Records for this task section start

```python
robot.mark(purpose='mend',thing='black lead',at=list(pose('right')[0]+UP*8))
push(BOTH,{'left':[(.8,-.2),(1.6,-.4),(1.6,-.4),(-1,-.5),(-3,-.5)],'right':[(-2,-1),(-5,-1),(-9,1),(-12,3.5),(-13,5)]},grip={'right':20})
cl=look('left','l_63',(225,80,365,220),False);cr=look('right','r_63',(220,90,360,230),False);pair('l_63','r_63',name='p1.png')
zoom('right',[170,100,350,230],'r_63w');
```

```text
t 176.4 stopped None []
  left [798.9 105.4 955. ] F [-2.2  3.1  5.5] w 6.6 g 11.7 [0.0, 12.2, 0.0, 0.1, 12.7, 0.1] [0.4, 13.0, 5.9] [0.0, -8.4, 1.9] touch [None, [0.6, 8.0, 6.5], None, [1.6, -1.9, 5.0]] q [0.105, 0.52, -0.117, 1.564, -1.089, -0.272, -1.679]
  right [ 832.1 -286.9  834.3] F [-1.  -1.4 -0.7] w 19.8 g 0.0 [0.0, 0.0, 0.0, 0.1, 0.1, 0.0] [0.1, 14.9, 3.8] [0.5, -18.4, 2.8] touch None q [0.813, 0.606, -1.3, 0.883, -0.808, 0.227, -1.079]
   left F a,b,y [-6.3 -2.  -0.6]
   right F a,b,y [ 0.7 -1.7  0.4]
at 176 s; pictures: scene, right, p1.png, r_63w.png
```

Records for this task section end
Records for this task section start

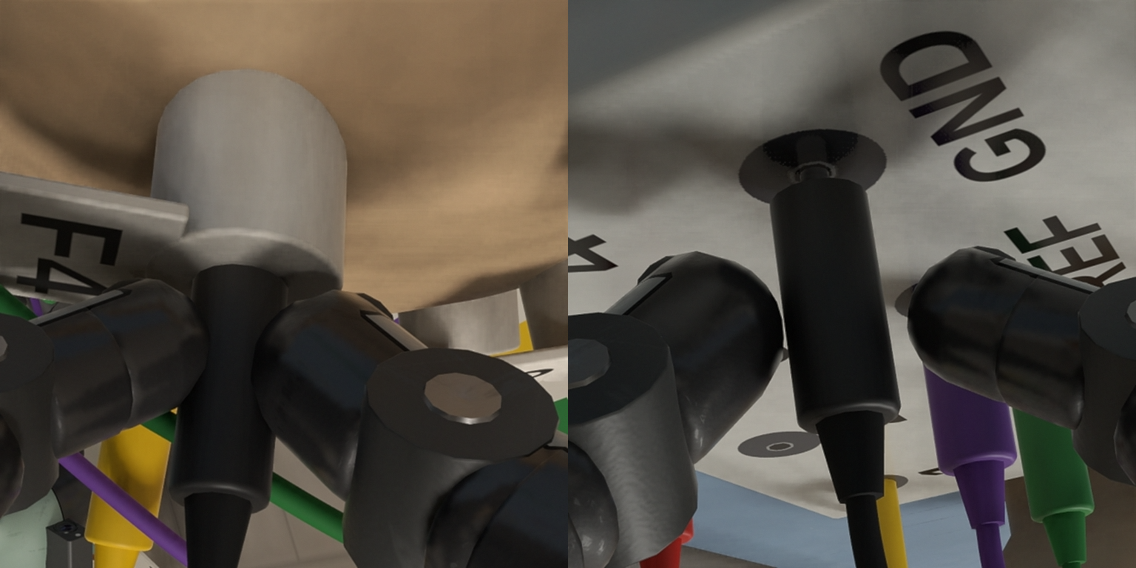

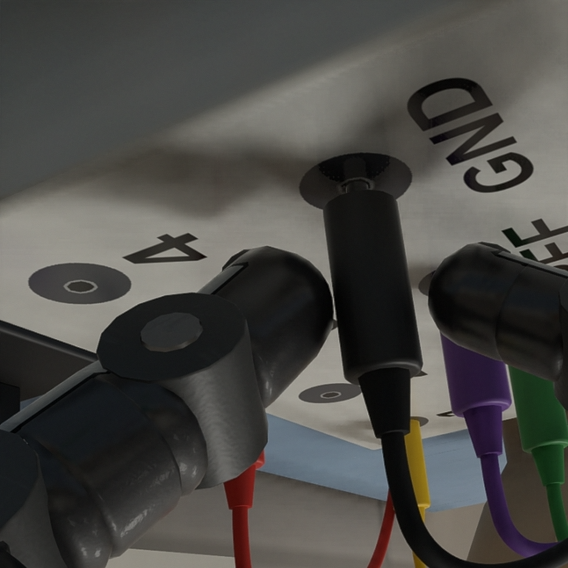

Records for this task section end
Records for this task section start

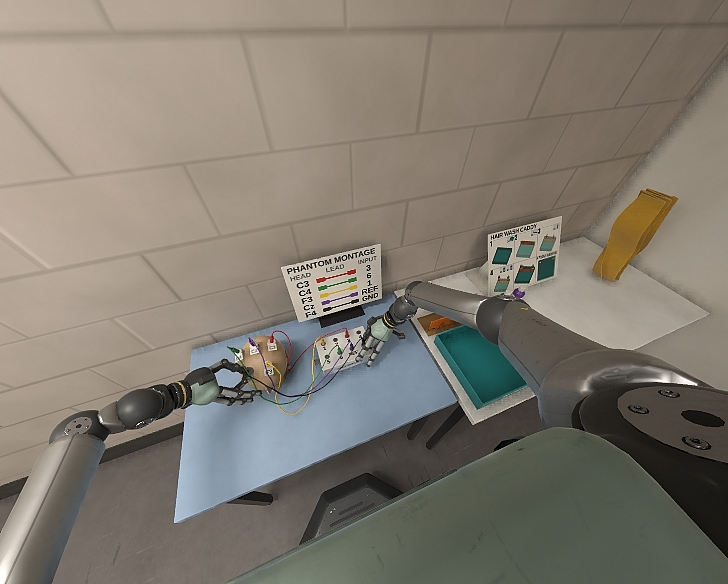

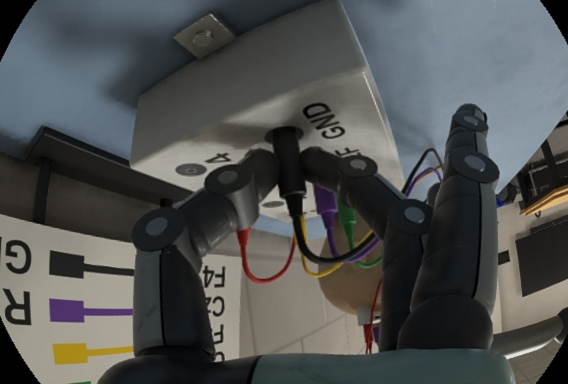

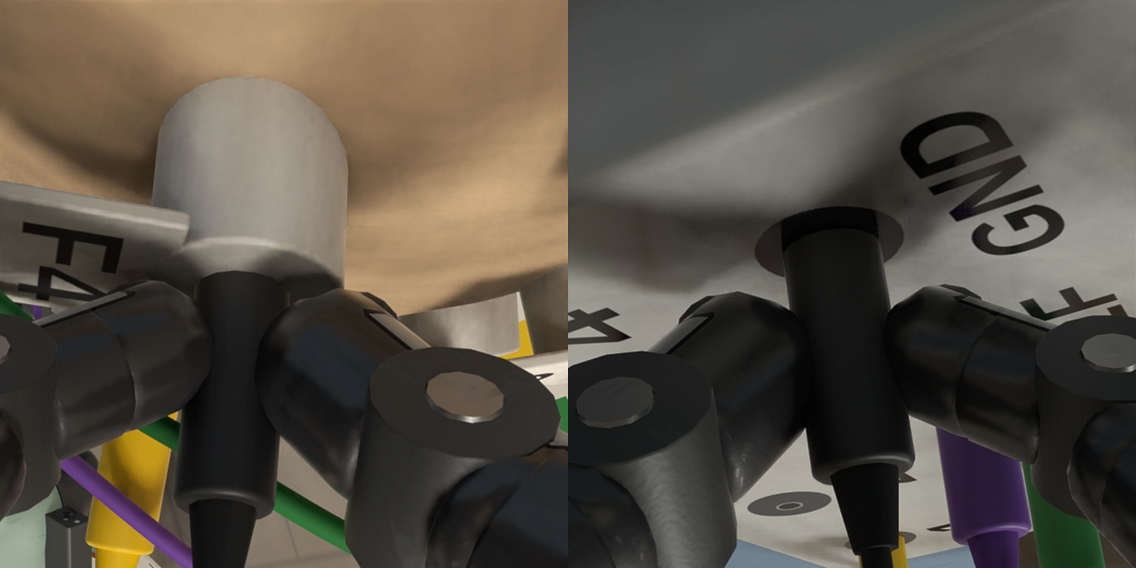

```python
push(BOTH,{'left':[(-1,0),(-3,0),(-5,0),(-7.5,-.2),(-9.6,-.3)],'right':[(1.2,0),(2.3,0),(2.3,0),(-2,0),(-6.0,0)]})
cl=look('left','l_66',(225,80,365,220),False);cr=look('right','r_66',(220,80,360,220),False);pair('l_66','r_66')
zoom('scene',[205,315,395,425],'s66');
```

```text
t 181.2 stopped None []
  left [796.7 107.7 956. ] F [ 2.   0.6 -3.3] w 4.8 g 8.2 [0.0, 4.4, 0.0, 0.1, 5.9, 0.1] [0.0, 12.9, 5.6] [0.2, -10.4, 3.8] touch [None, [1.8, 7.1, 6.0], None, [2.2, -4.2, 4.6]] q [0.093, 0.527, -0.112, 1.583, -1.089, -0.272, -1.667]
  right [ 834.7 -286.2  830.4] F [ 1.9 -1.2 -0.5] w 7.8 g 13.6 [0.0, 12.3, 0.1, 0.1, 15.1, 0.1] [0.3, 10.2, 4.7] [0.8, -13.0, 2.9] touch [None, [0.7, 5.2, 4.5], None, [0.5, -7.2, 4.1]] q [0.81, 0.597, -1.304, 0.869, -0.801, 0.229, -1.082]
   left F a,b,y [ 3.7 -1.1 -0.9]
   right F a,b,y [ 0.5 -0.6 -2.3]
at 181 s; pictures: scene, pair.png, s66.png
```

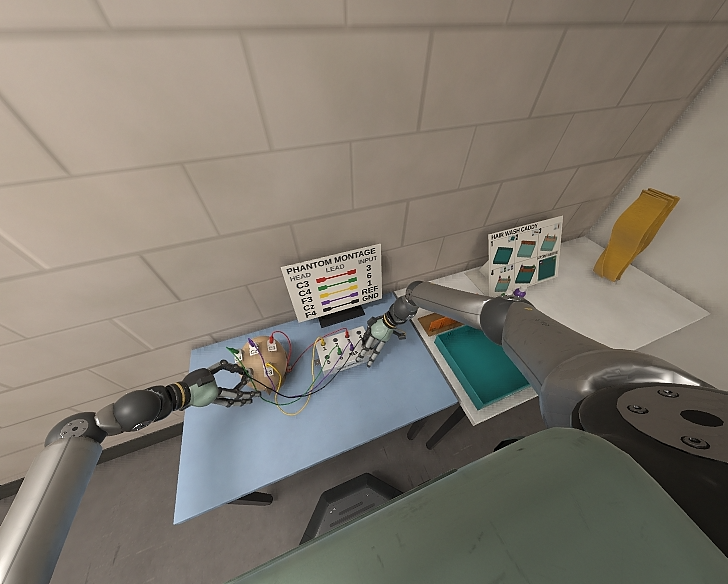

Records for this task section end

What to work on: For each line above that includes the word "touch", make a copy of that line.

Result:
  left [798.9 105.4 955. ] F [-2.2  3.1  5.5] w 6.6 g 11.7 [0.0, 12.2, 0.0, 0.1, 12.7, 0.1] [0.4, 13.0, 5.9] [0.0, -8.4, 1.9] touch [None, [0.6, 8.0, 6.5], None, [1.6, -1.9, 5.0]] q [0.105, 0.52, -0.117, 1.564, -1.089, -0.272, -1.679]
  right [ 832.1 -286.9  834.3] F [-1.  -1.4 -0.7] w 19.8 g 0.0 [0.0, 0.0, 0.0, 0.1, 0.1, 0.0] [0.1, 14.9, 3.8] [0.5, -18.4, 2.8] touch None q [0.813, 0.606, -1.3, 0.883, -0.808, 0.227, -1.079]
  left [796.7 107.7 956. ] F [ 2.   0.6 -3.3] w 4.8 g 8.2 [0.0, 4.4, 0.0, 0.1, 5.9, 0.1] [0.0, 12.9, 5.6] [0.2, -10.4, 3.8] touch [None, [1.8, 7.1, 6.0], None, [2.2, -4.2, 4.6]] q [0.093, 0.527, -0.112, 1.583, -1.089, -0.272, -1.667]
  right [ 834.7 -286.2  830.4] F [ 1.9 -1.2 -0.5] w 7.8 g 13.6 [0.0, 12.3, 0.1, 0.1, 15.1, 0.1] [0.3, 10.2, 4.7] [0.8, -13.0, 2.9] touch [None, [0.7, 5.2, 4.5], None, [0.5, -7.2, 4.1]] q [0.81, 0.597, -1.304, 0.869, -0.801, 0.229, -1.082]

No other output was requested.